BULETINCILACAP – Atalanta secara dramatis memastikan diri lolos ke babak 16 besar Liga Champions pada Kamis dini hari WIB (26/2/2026) setelah menumbangkan Borussia Dortmund 4-1 (agregat 4-3) di New Balance Arena, Bergamo. Kemenangan fantastis ini diraih berkat penalti di menit-menit akhir injury time, sekaligus menjaga kehormatan Serie A di kancah Eropa.
Klub berjuluk La Dea tersebut menghadapi tugas berat setelah kalah 0-2 pada leg pertama di Jerman. Namun, tampil di hadapan pendukung sendiri, Atalanta langsung mengambil inisiatif dan menunjukkan semangat juang tinggi sejak peluit awal dibunyikan. Hasil ini tidak hanya mengukir sejarah bagi Atalanta, tetapi juga menjadi sorotan publik sepak bola dunia mengingat dramatisnya jalannya pertandingan.

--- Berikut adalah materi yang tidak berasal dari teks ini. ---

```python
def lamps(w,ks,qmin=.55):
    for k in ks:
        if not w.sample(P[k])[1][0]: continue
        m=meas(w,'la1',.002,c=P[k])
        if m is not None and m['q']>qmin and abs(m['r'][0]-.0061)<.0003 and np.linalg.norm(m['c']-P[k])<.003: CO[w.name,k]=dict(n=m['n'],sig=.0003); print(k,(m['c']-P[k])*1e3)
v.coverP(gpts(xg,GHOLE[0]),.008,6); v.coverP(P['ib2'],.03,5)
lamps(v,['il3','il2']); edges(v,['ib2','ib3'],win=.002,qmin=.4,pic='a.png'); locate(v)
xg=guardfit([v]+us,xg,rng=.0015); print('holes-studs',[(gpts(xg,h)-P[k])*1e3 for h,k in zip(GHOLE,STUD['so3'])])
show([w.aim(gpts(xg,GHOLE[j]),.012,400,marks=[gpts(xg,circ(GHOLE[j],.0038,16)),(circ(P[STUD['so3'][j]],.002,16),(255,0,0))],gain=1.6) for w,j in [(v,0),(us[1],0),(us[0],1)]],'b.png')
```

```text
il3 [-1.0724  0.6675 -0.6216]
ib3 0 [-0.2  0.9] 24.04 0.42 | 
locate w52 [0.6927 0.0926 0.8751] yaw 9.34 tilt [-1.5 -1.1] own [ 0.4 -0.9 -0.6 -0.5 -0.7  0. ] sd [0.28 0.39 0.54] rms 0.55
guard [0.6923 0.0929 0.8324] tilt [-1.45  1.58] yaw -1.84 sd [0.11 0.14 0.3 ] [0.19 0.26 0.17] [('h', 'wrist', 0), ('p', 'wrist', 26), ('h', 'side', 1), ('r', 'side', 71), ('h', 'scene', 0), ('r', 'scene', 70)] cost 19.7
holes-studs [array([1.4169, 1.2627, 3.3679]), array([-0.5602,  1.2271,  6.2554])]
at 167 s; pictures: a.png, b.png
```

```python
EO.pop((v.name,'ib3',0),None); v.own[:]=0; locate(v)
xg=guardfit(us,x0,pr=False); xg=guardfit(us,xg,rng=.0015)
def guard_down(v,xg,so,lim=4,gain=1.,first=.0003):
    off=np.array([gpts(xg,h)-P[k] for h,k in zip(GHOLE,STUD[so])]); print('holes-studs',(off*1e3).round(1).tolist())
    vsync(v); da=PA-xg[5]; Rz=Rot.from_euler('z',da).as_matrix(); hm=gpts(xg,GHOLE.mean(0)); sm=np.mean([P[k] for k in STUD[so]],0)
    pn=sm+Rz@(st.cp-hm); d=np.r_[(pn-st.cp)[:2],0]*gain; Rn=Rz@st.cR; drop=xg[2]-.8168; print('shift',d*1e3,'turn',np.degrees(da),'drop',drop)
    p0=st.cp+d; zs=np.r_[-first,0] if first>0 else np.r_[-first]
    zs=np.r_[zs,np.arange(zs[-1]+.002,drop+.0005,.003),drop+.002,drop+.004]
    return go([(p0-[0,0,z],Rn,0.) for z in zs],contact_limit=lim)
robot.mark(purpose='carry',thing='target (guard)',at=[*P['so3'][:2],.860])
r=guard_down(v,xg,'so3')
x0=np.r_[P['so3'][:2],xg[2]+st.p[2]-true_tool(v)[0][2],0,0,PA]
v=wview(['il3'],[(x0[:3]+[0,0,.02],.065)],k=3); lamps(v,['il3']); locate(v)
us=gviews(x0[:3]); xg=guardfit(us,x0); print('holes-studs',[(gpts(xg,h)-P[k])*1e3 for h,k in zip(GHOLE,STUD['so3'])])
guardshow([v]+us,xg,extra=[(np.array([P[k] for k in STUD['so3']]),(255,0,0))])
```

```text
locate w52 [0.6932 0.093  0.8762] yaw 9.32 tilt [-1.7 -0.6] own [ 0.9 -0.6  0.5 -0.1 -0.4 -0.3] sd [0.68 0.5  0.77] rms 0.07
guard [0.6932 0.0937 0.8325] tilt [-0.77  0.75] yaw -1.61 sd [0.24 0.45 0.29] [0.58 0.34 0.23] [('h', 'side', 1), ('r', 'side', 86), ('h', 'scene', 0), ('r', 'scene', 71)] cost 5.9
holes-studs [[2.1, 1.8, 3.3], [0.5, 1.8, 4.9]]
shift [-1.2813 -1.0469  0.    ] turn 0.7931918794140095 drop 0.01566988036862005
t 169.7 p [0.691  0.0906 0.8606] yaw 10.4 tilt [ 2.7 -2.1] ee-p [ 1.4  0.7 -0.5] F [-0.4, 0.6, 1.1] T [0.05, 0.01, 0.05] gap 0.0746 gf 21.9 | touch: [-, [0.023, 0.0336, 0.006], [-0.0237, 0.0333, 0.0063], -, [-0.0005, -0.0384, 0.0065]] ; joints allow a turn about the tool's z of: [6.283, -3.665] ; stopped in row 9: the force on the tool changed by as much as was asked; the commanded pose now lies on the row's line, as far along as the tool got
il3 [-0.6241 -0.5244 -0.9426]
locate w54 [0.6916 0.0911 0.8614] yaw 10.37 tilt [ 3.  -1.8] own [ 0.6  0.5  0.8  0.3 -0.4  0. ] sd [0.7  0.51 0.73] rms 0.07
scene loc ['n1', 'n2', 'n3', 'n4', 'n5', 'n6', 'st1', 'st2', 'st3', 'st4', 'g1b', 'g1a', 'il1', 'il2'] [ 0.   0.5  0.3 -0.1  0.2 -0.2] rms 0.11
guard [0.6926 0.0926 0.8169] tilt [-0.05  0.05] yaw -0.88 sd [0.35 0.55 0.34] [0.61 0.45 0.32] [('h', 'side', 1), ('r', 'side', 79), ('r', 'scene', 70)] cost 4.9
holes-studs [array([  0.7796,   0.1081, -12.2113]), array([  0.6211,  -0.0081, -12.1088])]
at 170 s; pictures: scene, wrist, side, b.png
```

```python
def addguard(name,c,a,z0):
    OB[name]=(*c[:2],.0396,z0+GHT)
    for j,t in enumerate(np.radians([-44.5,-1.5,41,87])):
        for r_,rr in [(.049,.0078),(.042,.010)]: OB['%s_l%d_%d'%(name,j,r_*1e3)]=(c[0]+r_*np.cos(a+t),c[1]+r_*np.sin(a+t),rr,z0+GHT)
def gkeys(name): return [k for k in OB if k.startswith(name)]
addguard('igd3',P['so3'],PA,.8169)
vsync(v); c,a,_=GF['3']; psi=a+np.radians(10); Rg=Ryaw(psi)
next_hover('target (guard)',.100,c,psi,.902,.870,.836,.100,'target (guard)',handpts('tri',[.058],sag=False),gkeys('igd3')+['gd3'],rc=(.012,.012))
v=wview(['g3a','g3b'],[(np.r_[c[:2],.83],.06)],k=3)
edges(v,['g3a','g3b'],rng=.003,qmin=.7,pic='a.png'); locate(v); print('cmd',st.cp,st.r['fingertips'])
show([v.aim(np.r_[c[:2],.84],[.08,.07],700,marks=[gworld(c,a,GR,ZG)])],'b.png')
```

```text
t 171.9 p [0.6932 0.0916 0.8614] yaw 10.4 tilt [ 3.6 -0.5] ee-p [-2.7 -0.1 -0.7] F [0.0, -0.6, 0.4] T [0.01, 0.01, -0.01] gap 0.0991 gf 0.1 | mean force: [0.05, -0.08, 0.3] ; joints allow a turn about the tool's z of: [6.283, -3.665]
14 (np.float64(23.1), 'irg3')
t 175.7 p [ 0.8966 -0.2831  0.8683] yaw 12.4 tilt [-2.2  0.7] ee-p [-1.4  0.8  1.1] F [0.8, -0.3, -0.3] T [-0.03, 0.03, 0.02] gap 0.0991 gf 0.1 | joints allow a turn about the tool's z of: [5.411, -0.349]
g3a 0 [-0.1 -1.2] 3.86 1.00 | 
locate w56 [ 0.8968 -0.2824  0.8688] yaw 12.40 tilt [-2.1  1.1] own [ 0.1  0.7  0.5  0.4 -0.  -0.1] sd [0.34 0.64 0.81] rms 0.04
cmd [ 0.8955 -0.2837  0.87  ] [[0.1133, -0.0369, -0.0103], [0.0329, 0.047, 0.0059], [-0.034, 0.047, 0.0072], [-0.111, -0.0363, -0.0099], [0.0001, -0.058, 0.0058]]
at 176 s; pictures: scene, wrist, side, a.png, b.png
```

Comeback Fantastis: Perjalanan Atalanta menuju 16 Besar
Inisiatif Atalanta langsung membuahkan hasil. Gianluca Scamacca membuka skor pada menit kelima melalui sentuhan jarak dekat, memanfaatkan umpan silang Lorenzo Bernasconi. Gol cepat ini memantik semangat tim tuan rumah untuk terus menekan. Sebelum jeda babak pertama, Davide Zappacosta berhasil menyamakan kedudukan agregat melalui gol cantik dari luar kotak penalti yang sempat berbelok arah sebelum menjebol gawang Dortmund.
Memasuki babak kedua, Mario Pasalic menambah keunggulan Atalanta menjadi 3-0 pada menit ke-57, membuat agregat menjadi 3-2 dan harapan lolos semakin nyata. Namun, Dortmund tidak menyerah. Karim Adeyemi mencetak gol balasan pada menit ke-75 melalui tembakan melengkung yang indah, kembali menyamakan agregat dan membuka peluang perpanjangan waktu.
“Saya hanya fokus pada bola dan target. Ada tekanan besar, tapi saya percaya diri. Rasanya luar biasa bisa menjadi bagian dari sejarah klub ini, mencetak gol yang membawa kami lolos. Ini adalah kemenangan untuk seluruh tim dan pendukung.”
– Lazar Samardzic, Pencetak Gol Penalti Atalanta.
Momen Kunci dan Kontroversi di Bergamo
Pertandingan semakin memanas menjelang akhir waktu normal, dengan kedua tim saling jual beli serangan. Momen penentu terjadi pada menit kelima masa tambahan waktu. Kesalahan fatal kiper Dortmund, Gregor Kobel, membuka peluang bagi Atalanta. Dalam situasi genting tersebut, Ramy Bensebaini melakukan pelanggaran berbahaya dengan mengangkat kaki tinggi dan mengenai kepala Nikola Krstovic.
Setelah tinjauan VAR yang panjang, wasit Jose Maria Sanchez Martinez menunjuk titik putih penalti dan memberikan kartu kuning kedua untuk Bensebaini, yang berarti ia harus keluar lapangan. Lazar Samardzic yang dipercaya sebagai eksekutor, dengan tenang mengirim bola ke atap gawang dan memastikan kemenangan 4-1 bagi Atalanta, sekaligus tiket ke babak 16 besar. Keputusan ini memicu protes keras dari bangku cadangan Dortmund, bahkan bek Nico Schlotterbeck juga diganjar kartu merah dalam situasi tersebut.
Atalanta Jaga Marwah Serie A dengan Comeback Heroik
Keberhasilan Atalanta ini menjadi salah satu comeback terbesar dalam sejarah fase gugur Liga Champions, mengingatkan pada penampilan Liverpool yang membalikkan keadaan melawan Barcelona di semifinal pada 2019. Kemenangan ini juga menjaga “marwah” Serie A, setelah sebelumnya sang pemegang scudetto Napoli tersingkir di fase liga dan Inter Milan kalah dari wakil Norwegia, Bodo/Glimt.
Statistik pertandingan menunjukkan dominasi Atalanta dengan 15 tembakan ke gawang, sembilan di antaranya tepat sasaran, dan angka ekspektasi gol (xG) sebesar 2,61, jauh mengungguli Dortmund yang hanya mencatat 0,93 xG. Ini menegaskan bahwa kemenangan Atalanta bukan hanya keberuntungan, tetapi juga hasil dari permainan menyerang yang efektif dan penuh determinasi.